Hinterbliebenenversorgung – „Haupternährerklausel“

25. März 2015vonvon

BAG, Urteil vom 30.09.2014 – 3 AZR 930/12
Das BAG hat entschieden, dass eine Klausel, wonach die Hinterbliebenenleistung nur dann gewährt wird, wenn der Versorgungsberechtigte „den Unterhalt der Familie überwiegend bestrit­ten hat“, gegen das Transparenzgebot des § 307 BGB verstößt und damit unwirksam ist.

Im vorliegenden Fall wurde dem Versorgungs­berechtigten eine Pensionszusage erteilt, die eine Hinterbliebenenleistung an seine Ehefrau vorsah. Diese sollte aber unter anderem nur dann gewährt werden, wenn der Versorgungsberech­tigte „den Unterhalt der Familie überwiegend bestritten hat“.

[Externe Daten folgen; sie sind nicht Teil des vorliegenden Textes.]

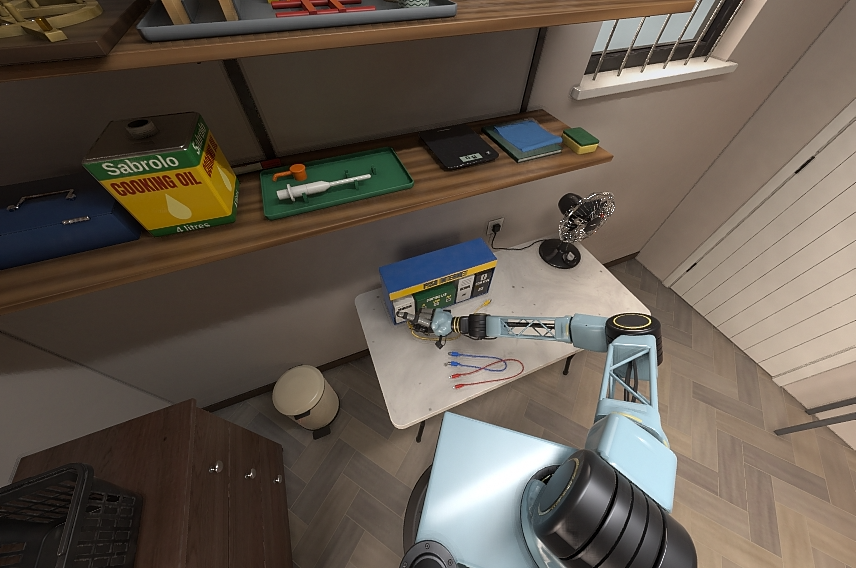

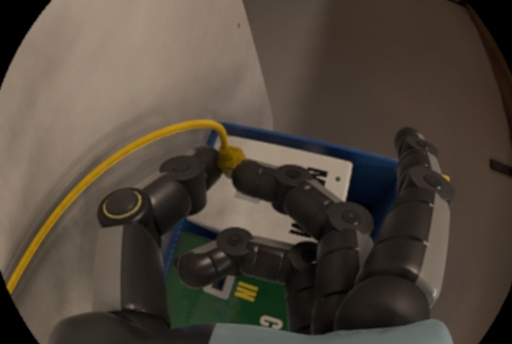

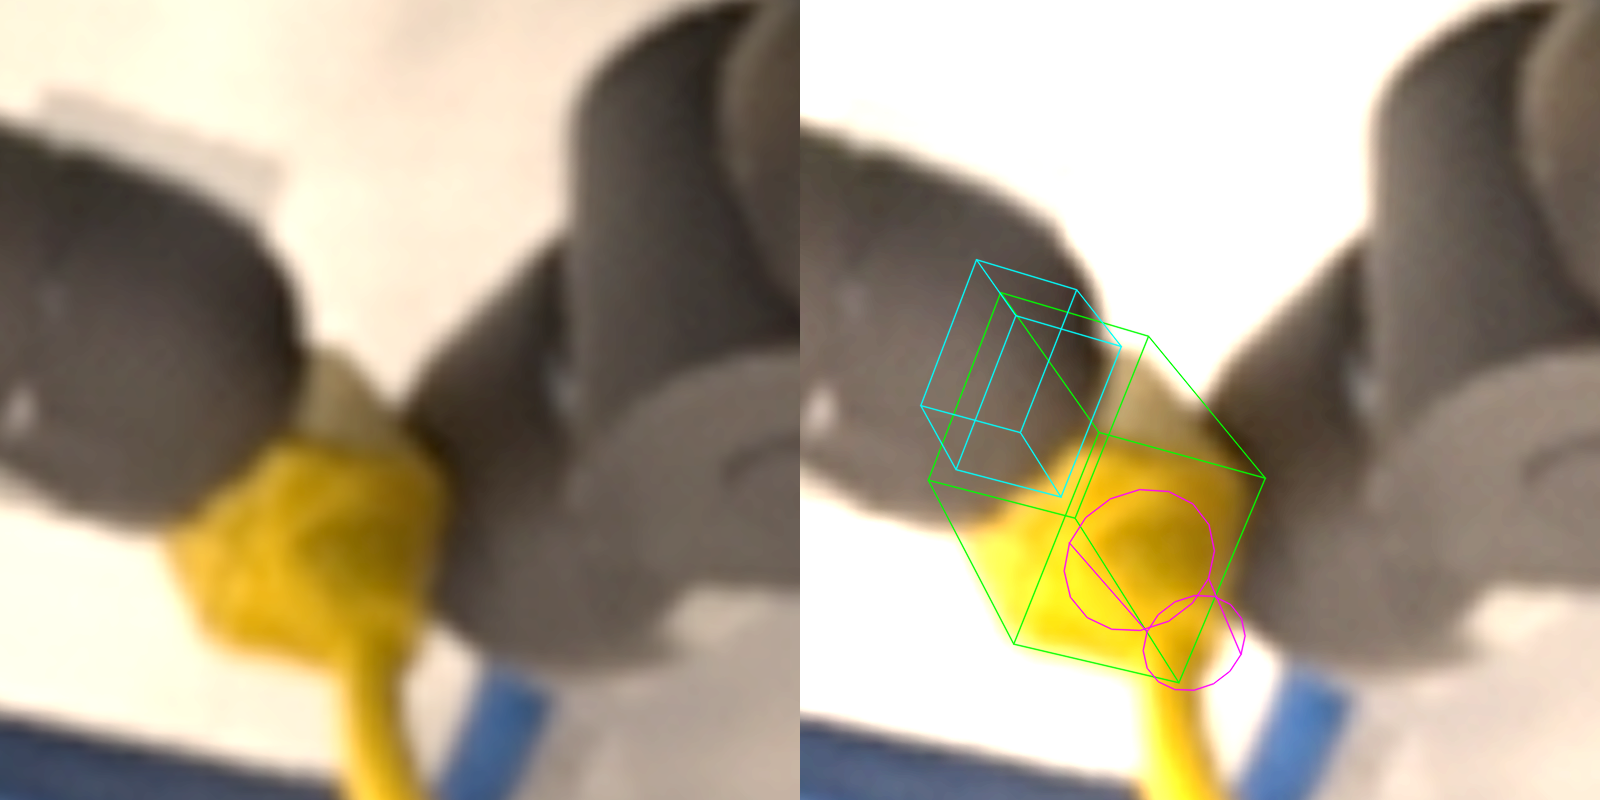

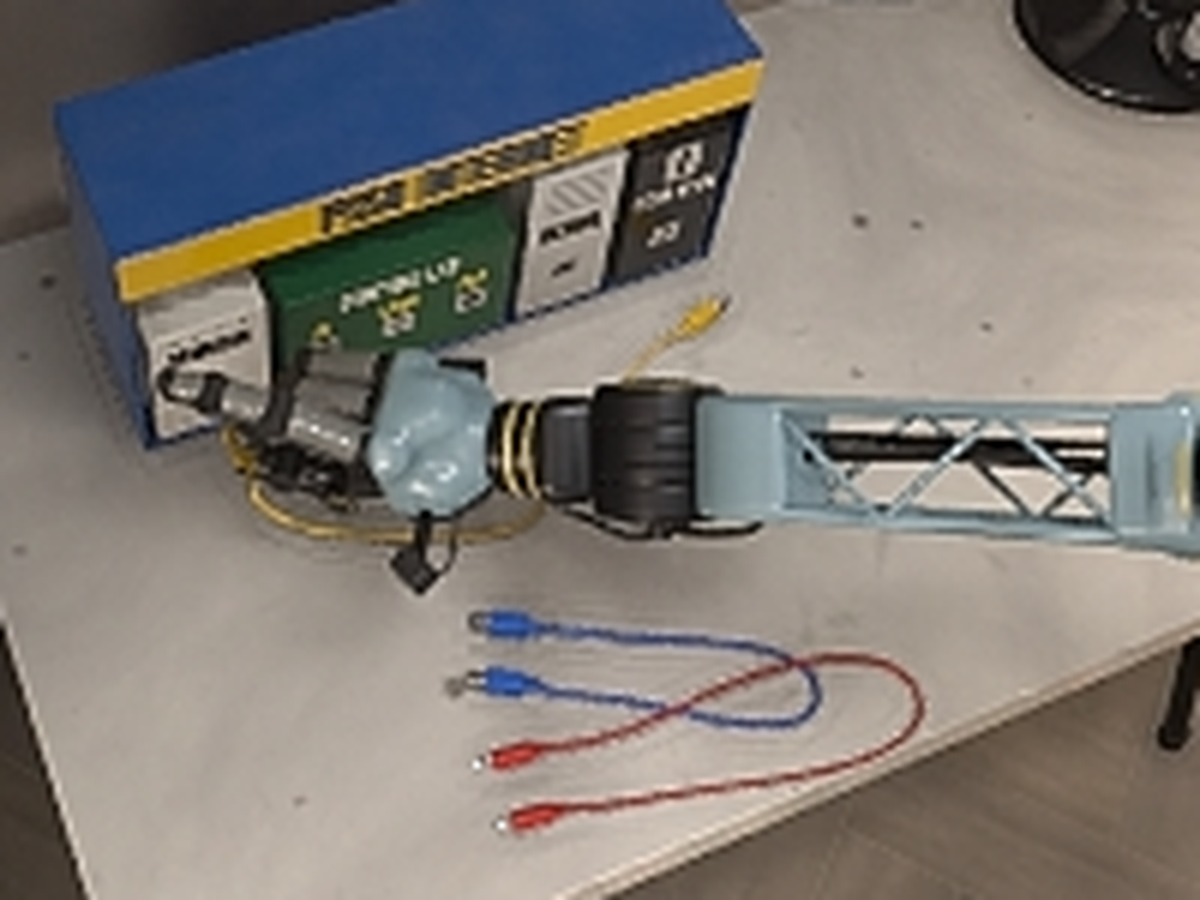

Das BAG stellt in seinem Urteil zunächst fest, dass die erteilte Pensionszusage Allgemeine Geschäftsbedingungen i.S.d. § 305 BGB enthält, da es sich um für eine Vielzahl von Pensions­zusagen vorformulierte Vertragsbedingungen handelt. Somit unterliegt die Pensionszusage der AGB-Kontrolle. Gem. § 307 BGB sind Klauseln in Allgemeinen Geschäftsbedingungen unwirksam, wenn sie den Vertragspartner des Verwenders (hier den Versorgungsberechtigten) entgegen Treu und Glauben unangemessen benachtei­ligen. Eine derartig unangemessene Benachtei­ligung ergibt sich hier nach Ansicht des BAG aus der mangelnden Klarheit und Verständlichkeit der Bestimmung, denn diese lässt einen Beur­teilungsspielraum für den Arbeitgeber zu. Es wurde nicht hinreichend definiert, in welchen Fällen von einem überwiegenden Bestreiten des Familienunterhalts auszugehen ist. Die Ansicht des LAG Köln, wonach die „Haupternährer­klausel“ dahingehend ausgelegt werden könnte, dass mit ihr an die Regelungen des § 43 Ange­stelltenversicherungsgesetzes (AVG) sowie die dazu ergangene Rechtsprechung angeknüpft werden soll, lehnt das BAG ab. Zwar ist nach Ansicht des BAG der in der Pensionszusage enthaltene Passus vom Wortlaut ähnlich wie § 43 AVG, wonach ein Anspruch des Ehemannes auf Witwerrente nur dann bestand, „wenn die Verstorbene den Unterhalt ihrer Familie über­wiegend bestritten hatte“. Anders als bei Ver­wendung der Begriffe „Berufs- und Erwerbsunfä­higkeit, bei denen das BAG regelmäßig davon ausgeht, dass auf die Begrifflichkeiten des Sozial­versicherungsrechts verwiesen werden soll, kann nach Ansicht des BAG ein verständiger Arbeit­nehmer aufgrund der hier vorliegenden Formu­lierung der „Haupternährerklausel nicht erken­nen, dass auf § 43 AVG Bezug genommen wird. Unabhängig davon war § 43 AVG zum Zeitpunkt der Zusageerteilung bereits seit mehr als 10 Jahre außer Kraft.

Die Formulierung des „überwiegenden Bestreiten des Familienunterhalts“ lässt sowohl in zeitlicher Hinsicht, als auch in Hinblick auf die Begriffe „Familie“ und „Unterhalt“ nicht erkennen, welche Voraussetzungen konkret erfüllt sein müssen, damit der Versorgungsberechtigte als „Haupt­ernährer“ im Sinne dieser Klausel anzusehen ist. Daneben ist auch unklar, welche Einkünfte der Ehegatten im Rahmen dieser Prüfung herange­zogen werden. Nach Ansicht des BAG wäre es der beklagten Arbeitgeberin jedoch ohne weite­res möglich gewesen, die Voraussetzungen für die „Haupternährereigenschaft“ so exakt zu defi­nieren, dass das Gewollte klar und eindeutig zu erkennen gewesen wäre.

Das BAG hat daher entschieden, dass die „Haupternährerklausel“ wegen Verstoß gegen das Transparenzgebot unwirksam ist.

Bedeutung für die Praxis:

Die sog. Haupternährerklausel findet sich oft in älteren Pensionszusagen wieder und ist häufig ähnlich wie im hier vorliegenden Fall formuliert. Wir empfehlen daher die Hinterbliebenen­regelungen in den Pensionszusagen zu über­prüfen und ggf. mit Zustimmung des Versor­gungsberechtigten neu zu formulieren.